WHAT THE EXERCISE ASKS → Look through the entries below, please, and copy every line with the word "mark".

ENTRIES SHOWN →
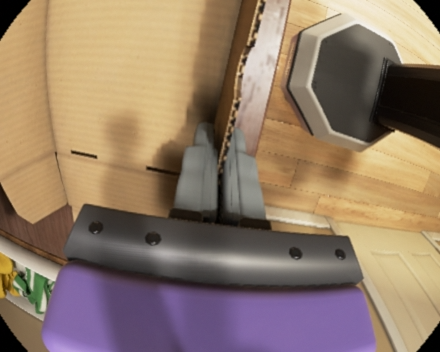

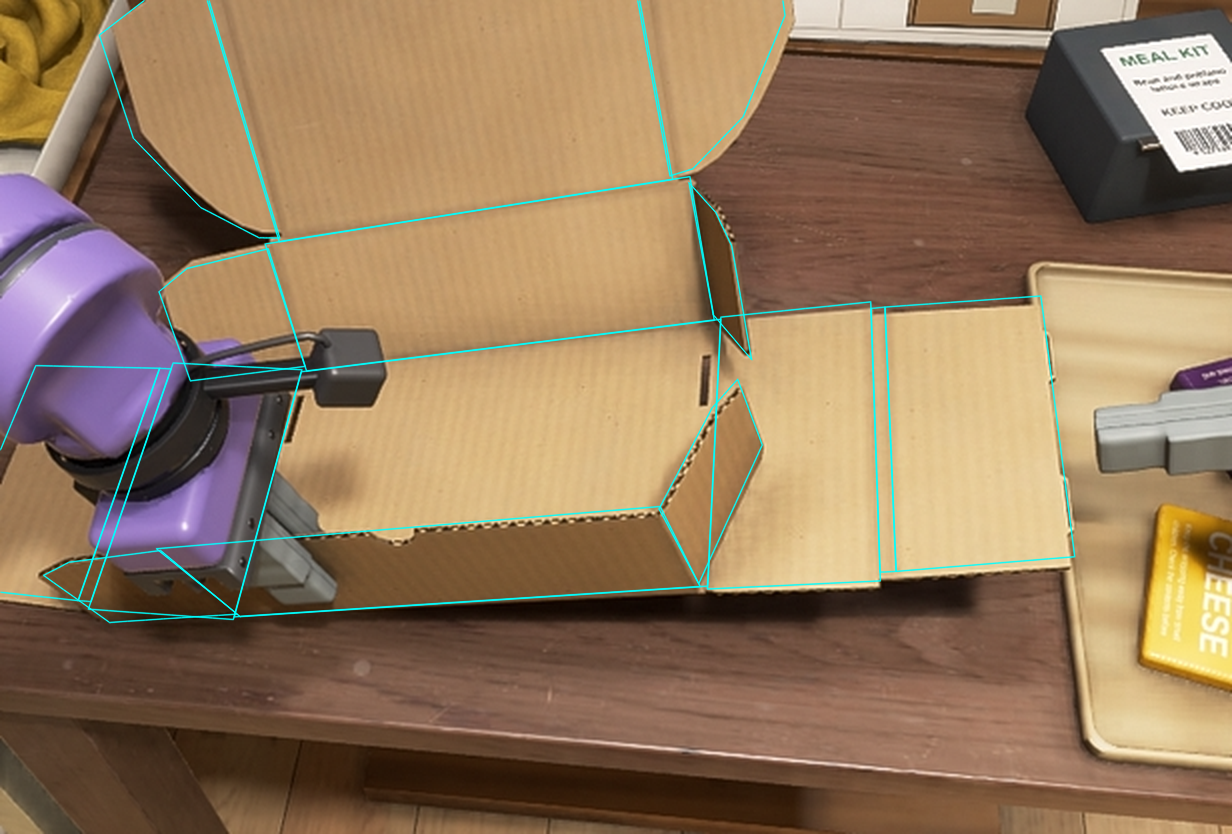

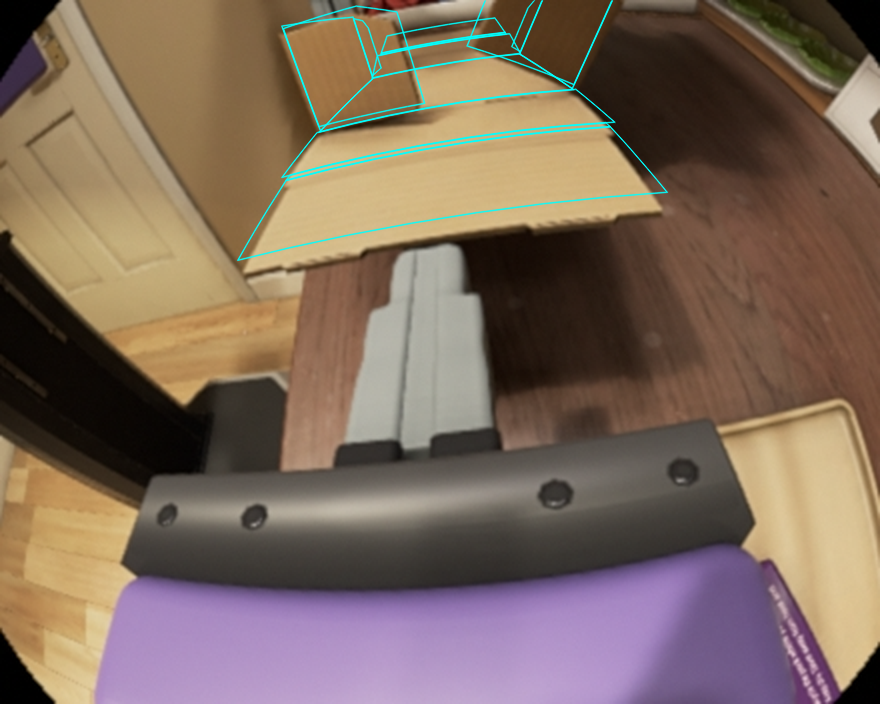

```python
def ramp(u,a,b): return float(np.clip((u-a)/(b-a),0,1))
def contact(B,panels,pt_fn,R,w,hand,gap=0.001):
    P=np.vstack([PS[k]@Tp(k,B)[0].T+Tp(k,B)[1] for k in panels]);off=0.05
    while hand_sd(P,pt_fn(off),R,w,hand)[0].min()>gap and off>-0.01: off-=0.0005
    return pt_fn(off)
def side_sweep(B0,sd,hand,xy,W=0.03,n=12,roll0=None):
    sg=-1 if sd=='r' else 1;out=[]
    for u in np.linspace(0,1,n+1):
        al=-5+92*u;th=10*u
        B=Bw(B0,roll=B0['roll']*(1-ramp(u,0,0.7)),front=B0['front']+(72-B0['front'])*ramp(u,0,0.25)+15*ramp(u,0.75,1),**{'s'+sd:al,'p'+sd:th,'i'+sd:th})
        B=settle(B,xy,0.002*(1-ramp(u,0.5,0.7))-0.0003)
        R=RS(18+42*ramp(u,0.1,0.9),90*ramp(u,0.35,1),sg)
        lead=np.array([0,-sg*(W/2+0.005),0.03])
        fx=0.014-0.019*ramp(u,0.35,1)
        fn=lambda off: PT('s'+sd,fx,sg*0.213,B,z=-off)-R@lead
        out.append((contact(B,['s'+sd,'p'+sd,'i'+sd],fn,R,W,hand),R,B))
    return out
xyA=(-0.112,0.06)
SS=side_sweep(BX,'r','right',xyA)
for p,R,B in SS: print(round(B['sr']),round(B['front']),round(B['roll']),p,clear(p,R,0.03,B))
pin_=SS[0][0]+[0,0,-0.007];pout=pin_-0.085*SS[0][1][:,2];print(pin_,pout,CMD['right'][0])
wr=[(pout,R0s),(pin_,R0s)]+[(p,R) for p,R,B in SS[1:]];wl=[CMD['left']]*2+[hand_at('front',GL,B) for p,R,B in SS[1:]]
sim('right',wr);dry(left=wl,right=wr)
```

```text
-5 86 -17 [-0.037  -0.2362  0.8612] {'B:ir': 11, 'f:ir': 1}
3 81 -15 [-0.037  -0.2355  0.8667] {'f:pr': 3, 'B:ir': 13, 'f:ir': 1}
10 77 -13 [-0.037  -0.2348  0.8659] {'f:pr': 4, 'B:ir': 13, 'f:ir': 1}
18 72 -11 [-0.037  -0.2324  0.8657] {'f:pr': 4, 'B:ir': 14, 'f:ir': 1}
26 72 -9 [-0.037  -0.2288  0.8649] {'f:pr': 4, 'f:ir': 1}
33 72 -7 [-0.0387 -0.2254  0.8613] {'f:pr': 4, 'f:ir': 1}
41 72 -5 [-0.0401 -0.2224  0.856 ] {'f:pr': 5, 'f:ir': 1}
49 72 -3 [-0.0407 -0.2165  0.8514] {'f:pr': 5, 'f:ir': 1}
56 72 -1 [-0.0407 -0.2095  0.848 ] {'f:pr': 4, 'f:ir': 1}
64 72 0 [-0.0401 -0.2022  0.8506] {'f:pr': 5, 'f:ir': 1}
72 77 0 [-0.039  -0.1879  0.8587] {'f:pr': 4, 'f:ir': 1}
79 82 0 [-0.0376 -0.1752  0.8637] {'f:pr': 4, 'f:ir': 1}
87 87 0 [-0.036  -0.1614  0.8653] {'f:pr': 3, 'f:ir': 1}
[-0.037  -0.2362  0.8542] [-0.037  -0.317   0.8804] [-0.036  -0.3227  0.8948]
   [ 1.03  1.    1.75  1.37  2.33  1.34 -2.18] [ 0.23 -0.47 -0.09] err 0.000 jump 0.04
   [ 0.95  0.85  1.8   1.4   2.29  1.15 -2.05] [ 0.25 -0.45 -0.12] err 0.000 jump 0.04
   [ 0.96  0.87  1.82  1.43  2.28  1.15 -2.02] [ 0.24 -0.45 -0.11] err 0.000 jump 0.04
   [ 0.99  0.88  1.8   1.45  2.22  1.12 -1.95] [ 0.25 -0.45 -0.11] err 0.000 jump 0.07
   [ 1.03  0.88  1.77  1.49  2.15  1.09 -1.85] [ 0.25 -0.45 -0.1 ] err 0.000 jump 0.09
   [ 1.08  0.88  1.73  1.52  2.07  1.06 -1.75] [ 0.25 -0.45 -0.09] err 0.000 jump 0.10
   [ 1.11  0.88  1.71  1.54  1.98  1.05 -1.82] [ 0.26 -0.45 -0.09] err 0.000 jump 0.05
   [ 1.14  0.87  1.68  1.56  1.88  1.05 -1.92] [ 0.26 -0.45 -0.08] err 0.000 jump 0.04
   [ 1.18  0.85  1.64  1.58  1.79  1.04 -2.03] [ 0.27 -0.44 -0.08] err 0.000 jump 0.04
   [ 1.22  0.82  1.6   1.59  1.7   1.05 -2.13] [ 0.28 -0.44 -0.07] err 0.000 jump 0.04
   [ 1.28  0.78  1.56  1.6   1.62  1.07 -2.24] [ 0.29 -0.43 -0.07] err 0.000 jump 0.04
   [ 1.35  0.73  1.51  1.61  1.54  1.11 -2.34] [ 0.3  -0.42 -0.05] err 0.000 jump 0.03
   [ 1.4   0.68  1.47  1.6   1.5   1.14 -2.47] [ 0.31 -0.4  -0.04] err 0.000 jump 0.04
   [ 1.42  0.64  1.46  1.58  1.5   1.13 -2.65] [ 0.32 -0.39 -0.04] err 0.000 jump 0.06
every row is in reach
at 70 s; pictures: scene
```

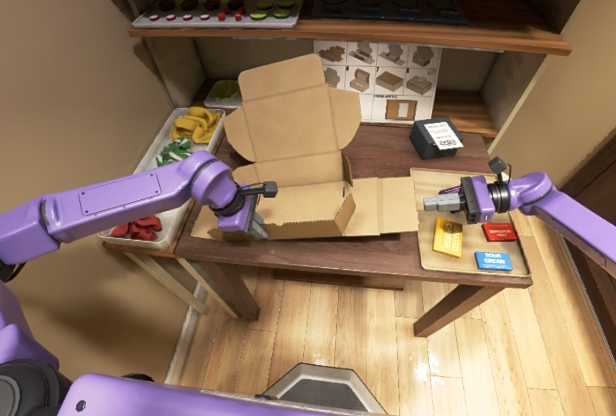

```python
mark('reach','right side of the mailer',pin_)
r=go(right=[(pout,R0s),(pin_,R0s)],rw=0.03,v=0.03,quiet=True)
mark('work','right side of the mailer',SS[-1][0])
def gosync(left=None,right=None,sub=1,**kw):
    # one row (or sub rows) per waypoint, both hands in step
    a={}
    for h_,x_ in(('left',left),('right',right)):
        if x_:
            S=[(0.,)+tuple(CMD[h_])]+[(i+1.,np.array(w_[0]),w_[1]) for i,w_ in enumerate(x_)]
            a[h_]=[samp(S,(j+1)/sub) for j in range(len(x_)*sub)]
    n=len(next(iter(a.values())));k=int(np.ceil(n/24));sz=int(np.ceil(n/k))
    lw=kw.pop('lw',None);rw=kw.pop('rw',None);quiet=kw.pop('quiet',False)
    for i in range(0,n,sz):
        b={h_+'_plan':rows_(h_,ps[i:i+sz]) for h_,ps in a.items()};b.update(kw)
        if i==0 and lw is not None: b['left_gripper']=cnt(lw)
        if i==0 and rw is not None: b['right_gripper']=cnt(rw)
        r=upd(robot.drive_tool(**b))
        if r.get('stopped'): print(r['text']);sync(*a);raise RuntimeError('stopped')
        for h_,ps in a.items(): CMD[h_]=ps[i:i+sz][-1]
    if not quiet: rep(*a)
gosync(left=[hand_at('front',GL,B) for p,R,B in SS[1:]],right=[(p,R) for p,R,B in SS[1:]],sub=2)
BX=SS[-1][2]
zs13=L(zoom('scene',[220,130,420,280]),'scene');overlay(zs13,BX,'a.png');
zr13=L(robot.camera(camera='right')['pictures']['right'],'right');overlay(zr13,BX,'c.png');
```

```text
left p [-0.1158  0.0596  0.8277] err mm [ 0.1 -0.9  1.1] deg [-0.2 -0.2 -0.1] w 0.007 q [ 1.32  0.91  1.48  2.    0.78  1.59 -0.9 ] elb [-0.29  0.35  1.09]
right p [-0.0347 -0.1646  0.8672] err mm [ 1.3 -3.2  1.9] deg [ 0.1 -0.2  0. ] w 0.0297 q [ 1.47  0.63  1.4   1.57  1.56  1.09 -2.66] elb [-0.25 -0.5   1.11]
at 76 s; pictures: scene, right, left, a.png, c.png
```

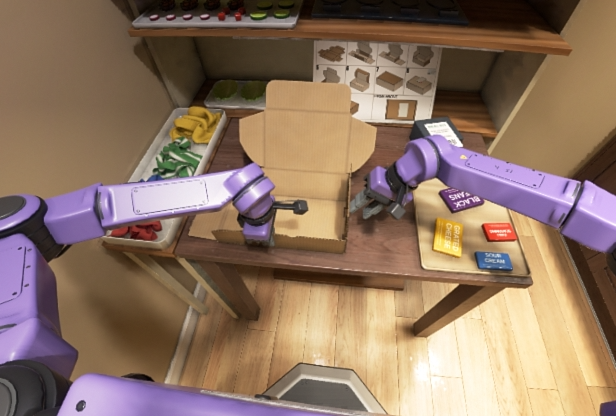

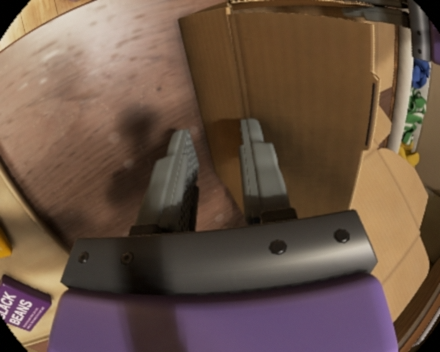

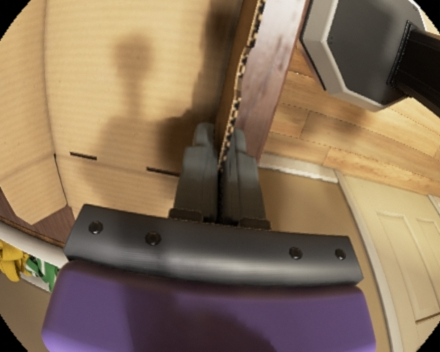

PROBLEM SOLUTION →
mark('reach','right side of the mailer',pin_)
mark('work','right side of the mailer',SS[-1][0])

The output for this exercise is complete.